MULHER CANDIDATA PROCURA

“O fato de ser a única mulher pré-candidata foi uma das principais razões para eu aceitar essa missão. Entendo que o problema do Brasil é tão grave, são tantos retrocessos, que eu não podia me furtar, mesmo sabendo que meu mandato se encerra em 2022, de dar minha parcela de contribuição diante do cenário catastrófico que o Brasil atravessa. Paralelo a isso, [há] a responsabilidade de ser pré-candidata do maior partido do Brasil, que foi decisivo no processo de liberdades públicas quando vozes se calaram e partidos foram extintos – foi o MDB que acolheu essas vozes. Uma das pautas, que nós não podemos deixar sequestradas pela esquerda, é a da justiça social e a dos direitos das minorias, uma causa que sempre foi do MDB. Minha pré- -candidatura é um resgate da minha história como mulher. Entrei na vida pública porque queria servir de forma diferente e creio que, de algum modo, estou representando todas as mulheres que fazem política no Brasil. O Brasil da desigualdade social sem precedentes, o Brasil da inflação, do desemprego, da violência contra a mulher, não pode, neste momento, prescindir de um timbre feminino.”

A VOZ FEMININA

“Pesquisas mostram que mulheres são as mais indecisas neste momento no eleitorado. O que significa [querer] não continuar com o presente, nem voltar ao passado. Acredito que esta eleição quem novamente irá decidir são as mulheres. E não apenas porque somos maioria. Porque somos as primeiras a ver e a sentir, na pele, o desgoverno. Lembramos também dos escândalos do passado, não apenas de corrupção, mas de má gestão.”

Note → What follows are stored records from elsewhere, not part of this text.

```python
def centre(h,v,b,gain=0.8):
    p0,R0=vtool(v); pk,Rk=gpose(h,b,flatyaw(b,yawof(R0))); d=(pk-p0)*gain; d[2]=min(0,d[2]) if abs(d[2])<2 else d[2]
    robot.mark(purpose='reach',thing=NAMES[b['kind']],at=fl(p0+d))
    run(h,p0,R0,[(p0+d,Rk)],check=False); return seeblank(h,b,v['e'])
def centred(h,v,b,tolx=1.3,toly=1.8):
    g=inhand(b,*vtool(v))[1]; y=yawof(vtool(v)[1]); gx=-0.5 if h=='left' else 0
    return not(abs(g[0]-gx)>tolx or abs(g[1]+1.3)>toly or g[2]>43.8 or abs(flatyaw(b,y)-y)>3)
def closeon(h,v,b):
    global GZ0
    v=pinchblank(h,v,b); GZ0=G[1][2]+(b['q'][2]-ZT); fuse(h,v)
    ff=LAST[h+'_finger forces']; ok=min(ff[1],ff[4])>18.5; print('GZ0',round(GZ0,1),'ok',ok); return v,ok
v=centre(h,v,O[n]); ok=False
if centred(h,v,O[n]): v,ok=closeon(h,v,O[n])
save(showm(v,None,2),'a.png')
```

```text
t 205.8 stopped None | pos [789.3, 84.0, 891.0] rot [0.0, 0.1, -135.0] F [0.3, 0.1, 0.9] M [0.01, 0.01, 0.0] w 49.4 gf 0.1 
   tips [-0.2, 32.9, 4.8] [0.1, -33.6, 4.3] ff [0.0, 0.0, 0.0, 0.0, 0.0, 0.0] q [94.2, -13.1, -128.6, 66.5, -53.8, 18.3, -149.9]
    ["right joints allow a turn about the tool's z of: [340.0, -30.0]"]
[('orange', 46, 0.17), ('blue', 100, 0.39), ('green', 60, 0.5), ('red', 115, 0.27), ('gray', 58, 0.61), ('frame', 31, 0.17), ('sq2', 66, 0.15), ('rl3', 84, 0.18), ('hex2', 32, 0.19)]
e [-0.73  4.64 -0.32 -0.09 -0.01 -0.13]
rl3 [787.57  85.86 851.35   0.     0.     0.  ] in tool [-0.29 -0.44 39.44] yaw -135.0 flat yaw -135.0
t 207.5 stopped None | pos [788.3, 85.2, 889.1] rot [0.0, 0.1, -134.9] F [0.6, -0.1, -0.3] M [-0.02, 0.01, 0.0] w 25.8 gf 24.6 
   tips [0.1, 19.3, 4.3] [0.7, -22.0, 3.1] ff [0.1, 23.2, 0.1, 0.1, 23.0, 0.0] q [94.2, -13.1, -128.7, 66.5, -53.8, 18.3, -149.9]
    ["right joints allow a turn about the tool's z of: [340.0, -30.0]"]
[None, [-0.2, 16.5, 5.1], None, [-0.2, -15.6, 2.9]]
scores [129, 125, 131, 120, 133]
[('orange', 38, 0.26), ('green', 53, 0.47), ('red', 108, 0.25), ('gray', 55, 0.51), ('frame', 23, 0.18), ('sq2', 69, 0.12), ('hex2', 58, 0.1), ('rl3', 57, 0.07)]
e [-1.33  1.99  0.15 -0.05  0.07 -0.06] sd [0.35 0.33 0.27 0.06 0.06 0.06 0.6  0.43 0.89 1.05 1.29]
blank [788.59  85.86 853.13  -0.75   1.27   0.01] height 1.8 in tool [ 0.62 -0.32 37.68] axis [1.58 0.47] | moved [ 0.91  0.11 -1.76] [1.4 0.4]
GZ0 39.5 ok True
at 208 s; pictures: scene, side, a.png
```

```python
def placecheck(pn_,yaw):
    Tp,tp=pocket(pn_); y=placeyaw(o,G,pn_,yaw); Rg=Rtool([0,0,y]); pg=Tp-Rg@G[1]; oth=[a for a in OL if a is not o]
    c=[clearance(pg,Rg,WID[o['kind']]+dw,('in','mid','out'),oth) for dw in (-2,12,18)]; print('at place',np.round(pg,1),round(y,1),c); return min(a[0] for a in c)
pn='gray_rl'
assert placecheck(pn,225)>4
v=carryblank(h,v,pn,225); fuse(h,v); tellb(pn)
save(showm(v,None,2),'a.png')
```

SUB-REPRESENTAÇÃO POLÍTICA

“A média mundial é 30% de parlamentares mulheres. Na Bolívia são 50% no Parlamento, no Brasil 15%. Se comparar com os países da América Latina estamos no rodapé. Somos muito sub-representadas, mas nos multiplicamos. Desde os decretos inconstitucionais [de Bolsonaro] para liberar o armamento, afinal são as mulheres as maiores vítimas das armas de fogo, vítimas do feminicídio. Os nossos filhos, os jovens das periferias, os negros, são esses que mais morrem com arma de fogo. Nós não estamos mais falando sobre avanços, mas de neutralizar os retrocessos.”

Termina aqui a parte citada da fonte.